Wow, a lot of players here think bet-sizing (particularly on the river) is a good way to tell if a bet is a
bluff. This might explain my great success with over-betting the pot with the nuts on the end, since so many people here think big bets mean weakness. I am sizing my bets, on the end, based on many things but a lot of it is based on my perception of the strength of your hand. If I expect you to call, and expect to have the better hand, I am betting larger because I want more money when you call. If I suspect you have a weak hand, one that can't call a large bet, I bet smaller to get a call and make money that way.
Now, when I am bluffing on the end, the same rules apply. If you are probably weak (or your range is highly polarized to air or the nuts), I size my bluffs smaller. I can save money when I get raised or called, but I still expect to win. When your range is strong, but likely to have gotten worse as the board came out (turn and river hurt your range), I am likely to bluff more on the large side, because I expect you to find a way to justify paying me off with a good hand. Actually, I often will pass on these spots unless I know you can fold there, because most micro players find a way to justify calling even large bets.
I think, for many players, bet sizing is not a good way to detect bluffs. Many players bet large because they have a big hand. They're not thinking about what you have, they're not thinking of bluffing. They're just thinking that they have a straight and straights are good.
A bluff is something I pick up when a bet doesn't make sense or fit the previous play of the hand and how the board has developed. You play enough hands, and you get a feel for how a hand is going to go depending on which cards come. You also have an assumed range of hands that someone will have. When they suddenly come to life and make a bet that's unusual and doesn't fit their range of hands, it causes me to stop and think a bit harder. Did I misread their range? Did they decide to get tricky or play unusually earlier in the hand? Does what their bet says they have make sense?

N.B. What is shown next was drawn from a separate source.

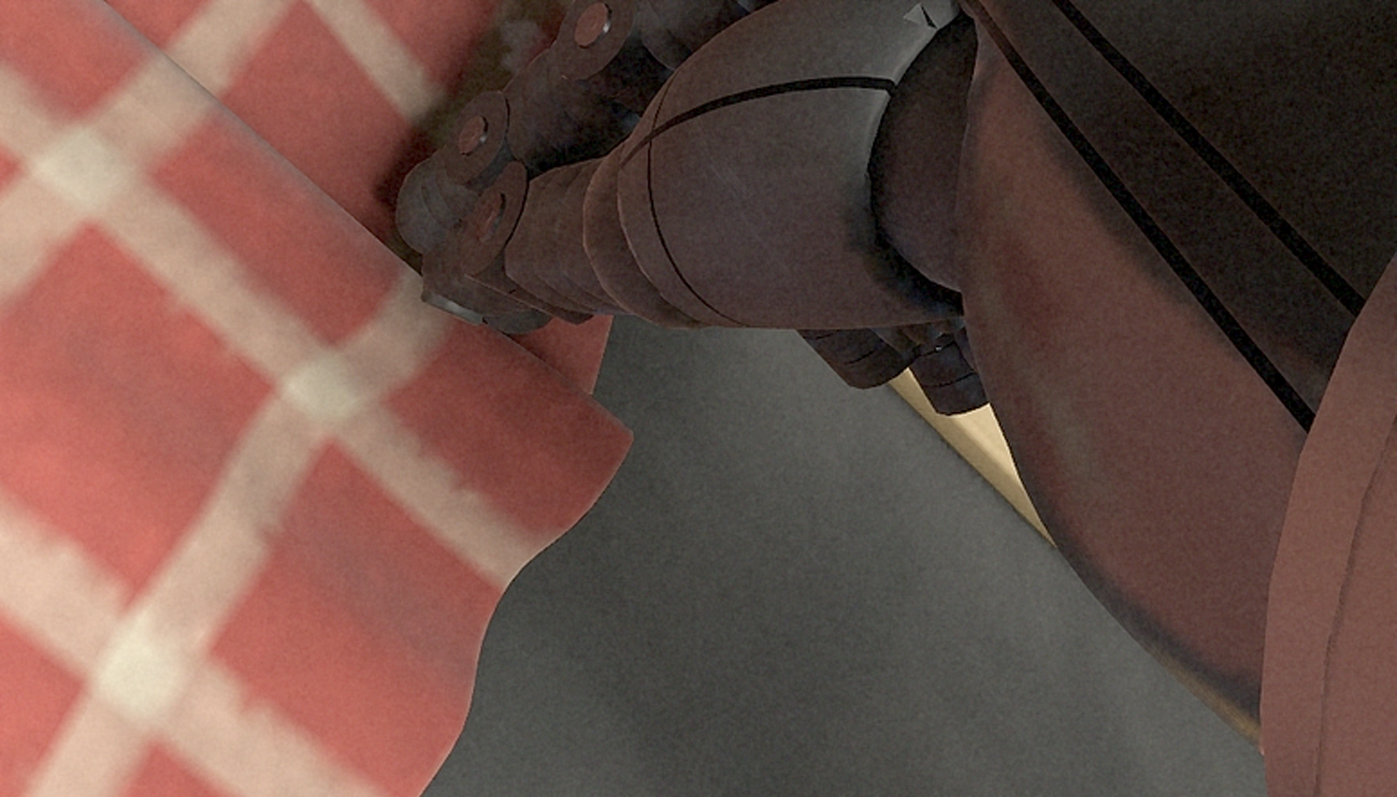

Depending on how I feel about the answers to those sorts of questions, and where my own hand falls in the range of hands I have in that spot, I will often make a call. I don't make the call because I "know" they're bluffing this time, sometimes they're not. I make they call because I expect them to be bluffing often enough that it's profitable. I trust my feelings, which are based on lots of experience and being in similar spots.